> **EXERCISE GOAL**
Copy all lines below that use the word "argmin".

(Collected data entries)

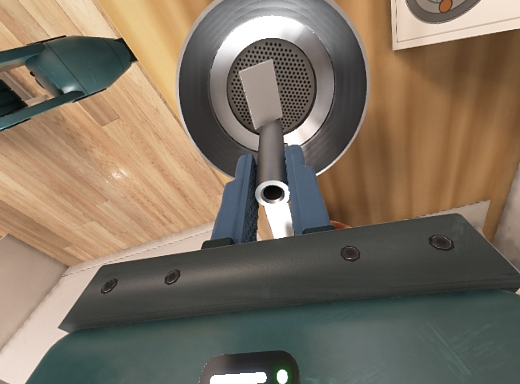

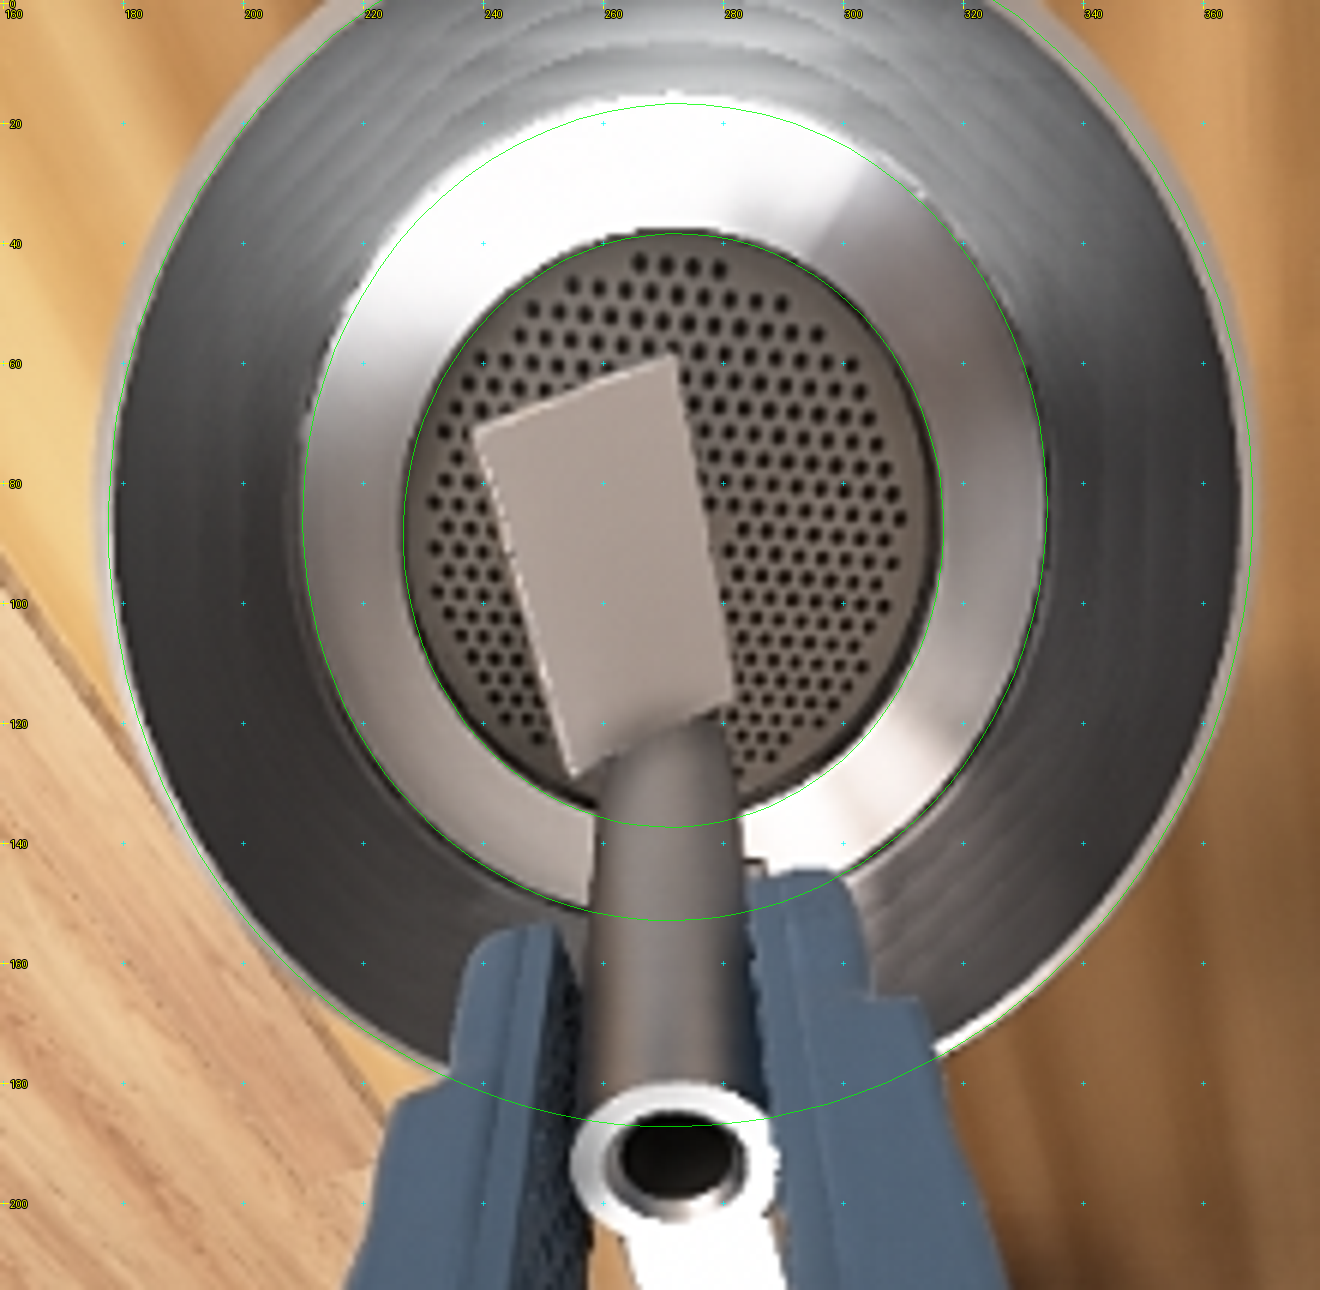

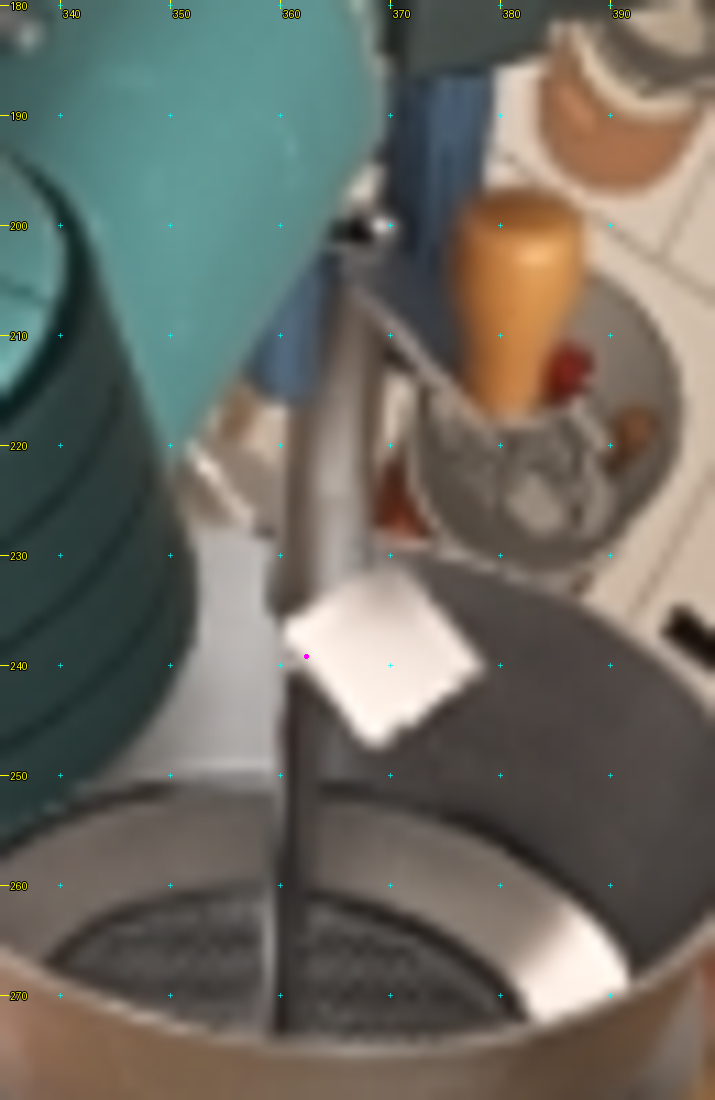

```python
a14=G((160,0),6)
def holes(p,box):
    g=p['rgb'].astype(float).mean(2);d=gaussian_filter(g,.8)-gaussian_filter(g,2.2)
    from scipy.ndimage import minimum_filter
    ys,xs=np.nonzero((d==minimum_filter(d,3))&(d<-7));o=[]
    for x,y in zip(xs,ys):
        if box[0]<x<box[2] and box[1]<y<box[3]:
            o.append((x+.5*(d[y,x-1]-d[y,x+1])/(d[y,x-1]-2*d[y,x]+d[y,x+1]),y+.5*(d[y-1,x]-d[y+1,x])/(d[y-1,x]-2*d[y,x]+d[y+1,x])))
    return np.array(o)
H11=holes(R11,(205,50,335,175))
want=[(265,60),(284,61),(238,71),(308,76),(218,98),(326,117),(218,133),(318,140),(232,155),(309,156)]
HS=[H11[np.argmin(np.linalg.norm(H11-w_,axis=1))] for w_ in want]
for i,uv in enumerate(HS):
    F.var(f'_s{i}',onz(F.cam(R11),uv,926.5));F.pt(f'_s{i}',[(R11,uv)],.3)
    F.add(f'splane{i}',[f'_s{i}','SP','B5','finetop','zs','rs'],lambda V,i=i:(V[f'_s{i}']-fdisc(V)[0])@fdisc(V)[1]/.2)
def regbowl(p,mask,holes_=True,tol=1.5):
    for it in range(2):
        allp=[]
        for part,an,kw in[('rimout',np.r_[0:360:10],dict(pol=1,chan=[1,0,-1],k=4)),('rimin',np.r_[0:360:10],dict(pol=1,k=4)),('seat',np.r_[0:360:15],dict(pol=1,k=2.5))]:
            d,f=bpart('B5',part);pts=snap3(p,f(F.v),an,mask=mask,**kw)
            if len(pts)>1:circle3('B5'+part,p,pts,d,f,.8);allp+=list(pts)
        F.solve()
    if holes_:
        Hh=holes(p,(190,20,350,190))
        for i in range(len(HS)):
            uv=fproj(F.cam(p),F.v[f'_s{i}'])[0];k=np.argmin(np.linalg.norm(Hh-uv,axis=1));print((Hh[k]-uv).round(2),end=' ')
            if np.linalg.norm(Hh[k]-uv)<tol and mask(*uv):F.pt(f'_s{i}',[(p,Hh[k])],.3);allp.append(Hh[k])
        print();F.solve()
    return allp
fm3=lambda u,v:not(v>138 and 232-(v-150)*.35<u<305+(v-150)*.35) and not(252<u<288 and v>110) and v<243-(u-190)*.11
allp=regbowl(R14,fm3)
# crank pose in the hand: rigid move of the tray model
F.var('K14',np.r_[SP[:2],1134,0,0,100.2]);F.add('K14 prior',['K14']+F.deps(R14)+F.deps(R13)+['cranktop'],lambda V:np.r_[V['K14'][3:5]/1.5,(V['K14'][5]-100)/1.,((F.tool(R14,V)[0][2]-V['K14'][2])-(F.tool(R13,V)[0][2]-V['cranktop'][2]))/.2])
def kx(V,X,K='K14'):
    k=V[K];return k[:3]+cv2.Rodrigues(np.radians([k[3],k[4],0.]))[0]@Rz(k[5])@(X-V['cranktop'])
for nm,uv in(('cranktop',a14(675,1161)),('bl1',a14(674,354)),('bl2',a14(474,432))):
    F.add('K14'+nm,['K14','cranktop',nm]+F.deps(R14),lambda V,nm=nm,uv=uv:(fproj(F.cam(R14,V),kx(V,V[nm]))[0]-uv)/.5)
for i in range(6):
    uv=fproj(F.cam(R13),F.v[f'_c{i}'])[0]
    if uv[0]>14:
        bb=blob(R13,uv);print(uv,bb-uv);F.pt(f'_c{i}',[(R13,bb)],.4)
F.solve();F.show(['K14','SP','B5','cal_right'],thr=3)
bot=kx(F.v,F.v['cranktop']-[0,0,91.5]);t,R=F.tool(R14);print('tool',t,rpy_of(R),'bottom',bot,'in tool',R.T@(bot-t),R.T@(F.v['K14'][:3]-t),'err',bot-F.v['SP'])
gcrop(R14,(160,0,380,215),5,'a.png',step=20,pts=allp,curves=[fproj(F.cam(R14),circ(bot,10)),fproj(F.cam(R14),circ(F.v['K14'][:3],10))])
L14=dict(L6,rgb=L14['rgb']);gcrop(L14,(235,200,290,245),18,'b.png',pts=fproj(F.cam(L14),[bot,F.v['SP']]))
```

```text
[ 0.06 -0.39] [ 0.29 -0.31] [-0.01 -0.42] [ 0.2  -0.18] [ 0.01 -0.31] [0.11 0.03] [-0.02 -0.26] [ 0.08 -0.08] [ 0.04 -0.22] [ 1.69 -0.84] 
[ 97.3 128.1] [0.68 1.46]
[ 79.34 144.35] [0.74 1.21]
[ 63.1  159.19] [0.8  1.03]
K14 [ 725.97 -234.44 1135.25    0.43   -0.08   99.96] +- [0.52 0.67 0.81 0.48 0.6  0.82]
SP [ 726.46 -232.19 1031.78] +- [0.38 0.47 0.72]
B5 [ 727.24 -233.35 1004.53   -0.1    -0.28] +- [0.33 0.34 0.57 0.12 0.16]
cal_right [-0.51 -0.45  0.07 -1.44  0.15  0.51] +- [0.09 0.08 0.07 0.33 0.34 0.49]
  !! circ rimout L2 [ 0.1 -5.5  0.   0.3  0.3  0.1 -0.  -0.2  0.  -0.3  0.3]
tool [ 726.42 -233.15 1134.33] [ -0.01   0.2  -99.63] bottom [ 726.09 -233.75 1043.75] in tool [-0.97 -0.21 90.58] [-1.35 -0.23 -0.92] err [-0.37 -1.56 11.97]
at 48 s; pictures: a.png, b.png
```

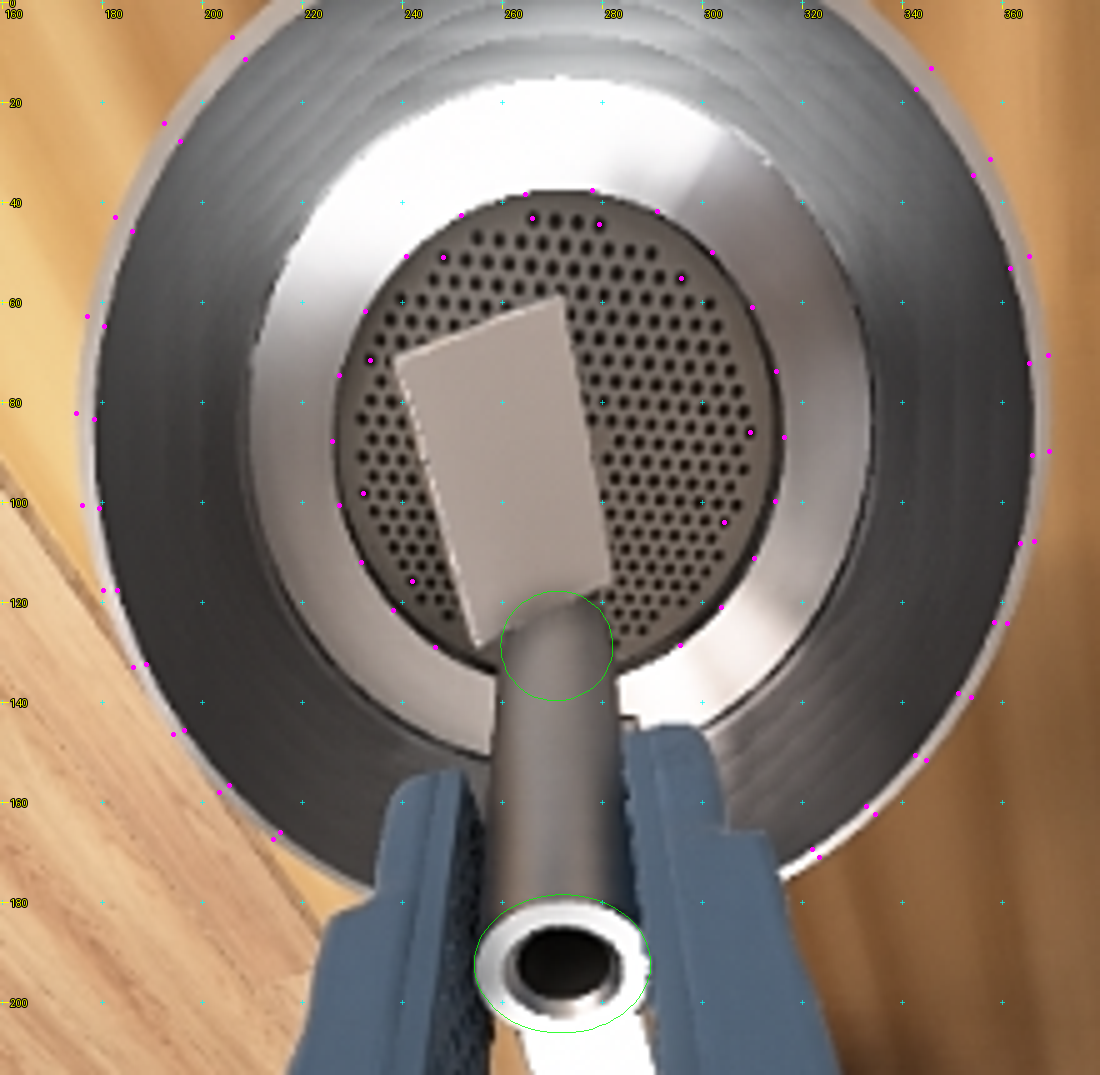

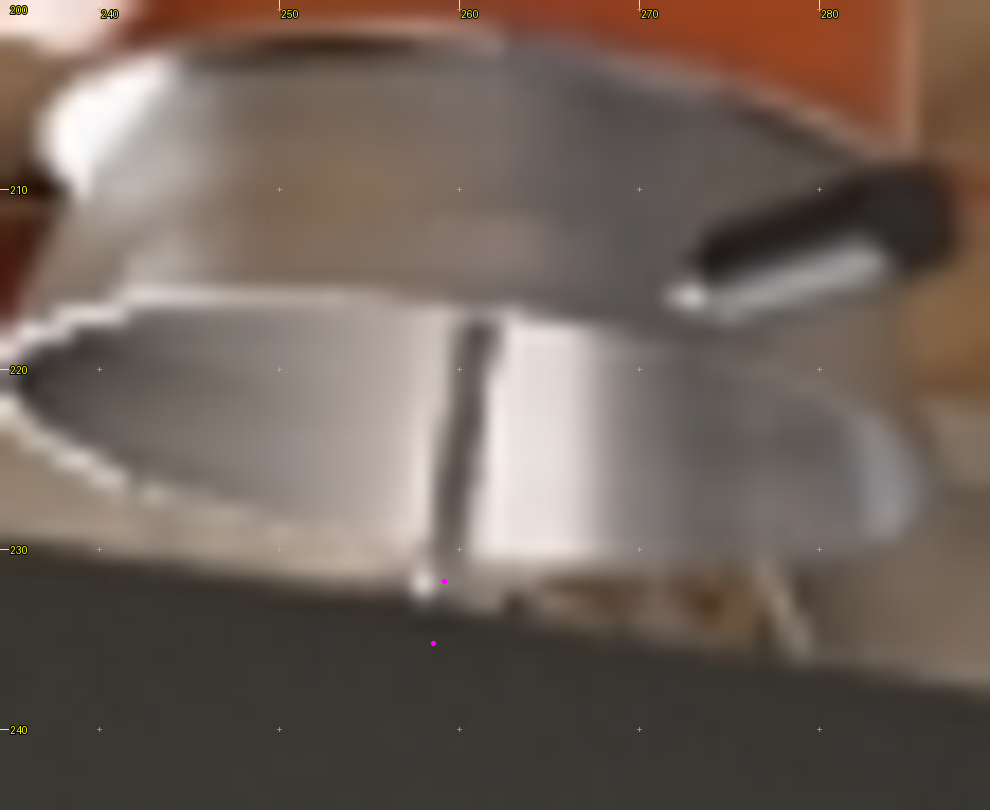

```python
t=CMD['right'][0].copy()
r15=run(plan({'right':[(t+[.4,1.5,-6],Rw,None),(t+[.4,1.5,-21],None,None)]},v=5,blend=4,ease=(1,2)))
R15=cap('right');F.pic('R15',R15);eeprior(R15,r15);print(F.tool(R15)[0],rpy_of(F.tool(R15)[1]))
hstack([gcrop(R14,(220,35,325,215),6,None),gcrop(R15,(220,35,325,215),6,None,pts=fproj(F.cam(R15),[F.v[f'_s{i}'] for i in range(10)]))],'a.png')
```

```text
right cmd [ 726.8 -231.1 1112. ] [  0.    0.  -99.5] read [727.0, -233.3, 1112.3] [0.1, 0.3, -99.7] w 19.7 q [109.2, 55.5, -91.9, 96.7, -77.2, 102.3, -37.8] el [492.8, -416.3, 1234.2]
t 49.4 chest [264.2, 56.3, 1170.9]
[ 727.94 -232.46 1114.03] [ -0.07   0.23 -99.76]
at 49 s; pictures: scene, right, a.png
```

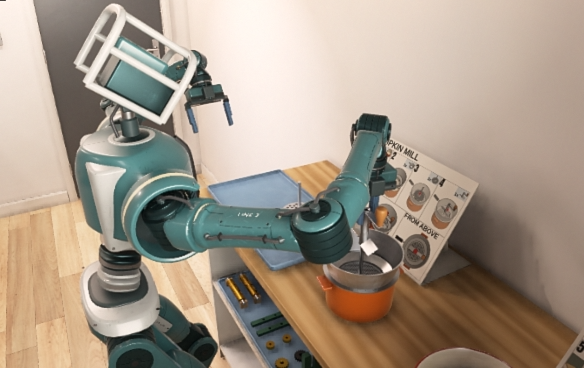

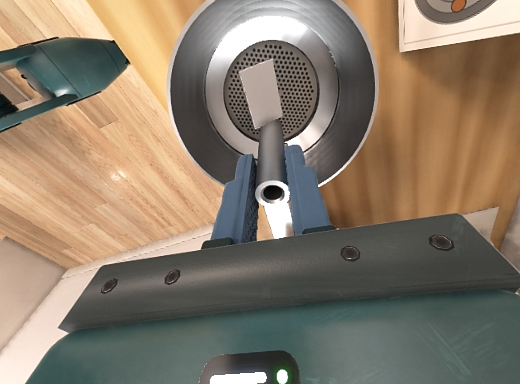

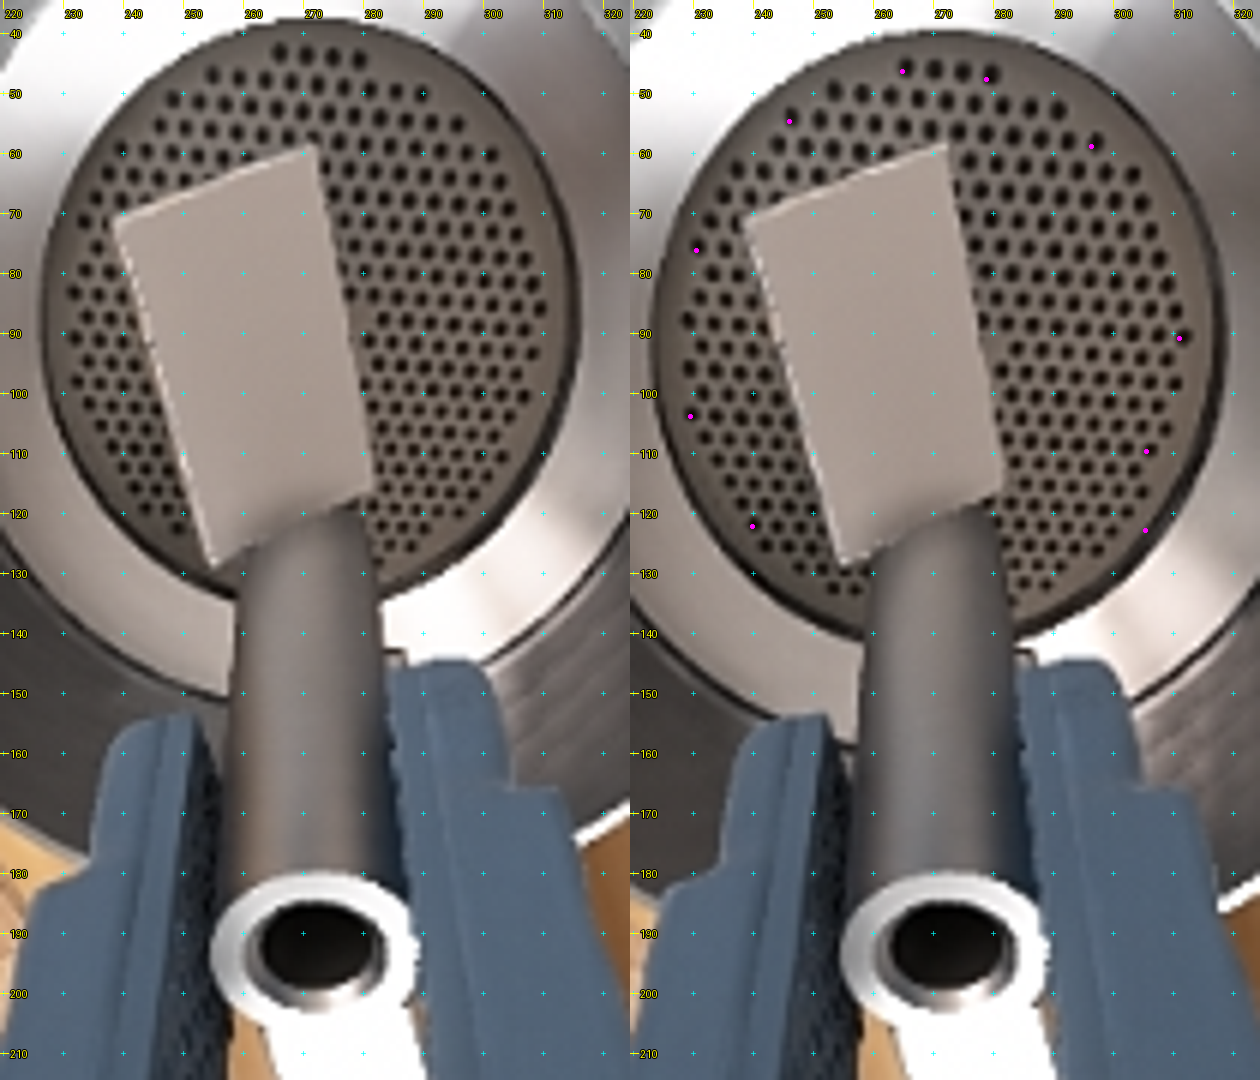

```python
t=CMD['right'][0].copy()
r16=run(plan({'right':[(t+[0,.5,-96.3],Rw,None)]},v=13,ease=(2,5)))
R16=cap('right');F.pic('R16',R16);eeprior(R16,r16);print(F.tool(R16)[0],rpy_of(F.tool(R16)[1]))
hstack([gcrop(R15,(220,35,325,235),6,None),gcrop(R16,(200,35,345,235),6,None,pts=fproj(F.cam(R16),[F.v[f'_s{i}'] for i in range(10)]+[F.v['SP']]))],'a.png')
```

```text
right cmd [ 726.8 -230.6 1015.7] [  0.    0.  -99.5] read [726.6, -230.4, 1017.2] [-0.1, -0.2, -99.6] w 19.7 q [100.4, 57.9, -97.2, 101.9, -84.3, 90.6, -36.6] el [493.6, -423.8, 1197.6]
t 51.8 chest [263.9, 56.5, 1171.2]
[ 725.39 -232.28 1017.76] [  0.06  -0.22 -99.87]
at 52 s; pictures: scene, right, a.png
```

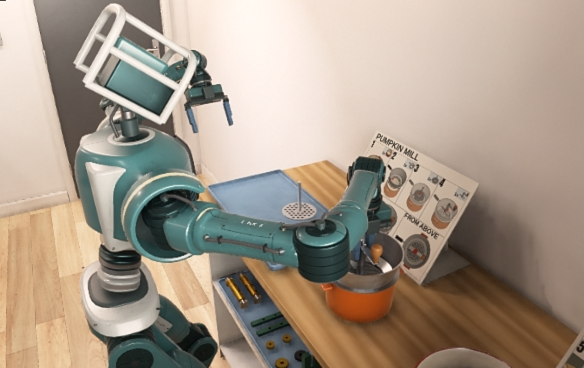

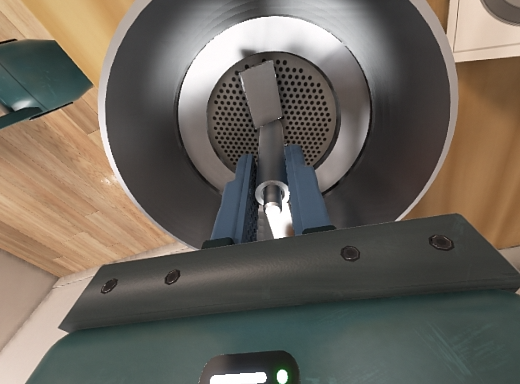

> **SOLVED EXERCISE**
HS=[H11[np.argmin(np.linalg.norm(H11-w_,axis=1))] for w_ in want]
            uv=fproj(F.cam(p),F.v[f'_s{i}'])[0];k=np.argmin(np.linalg.norm(Hh-uv,axis=1));print((Hh[k]-uv).round(2),end=' ')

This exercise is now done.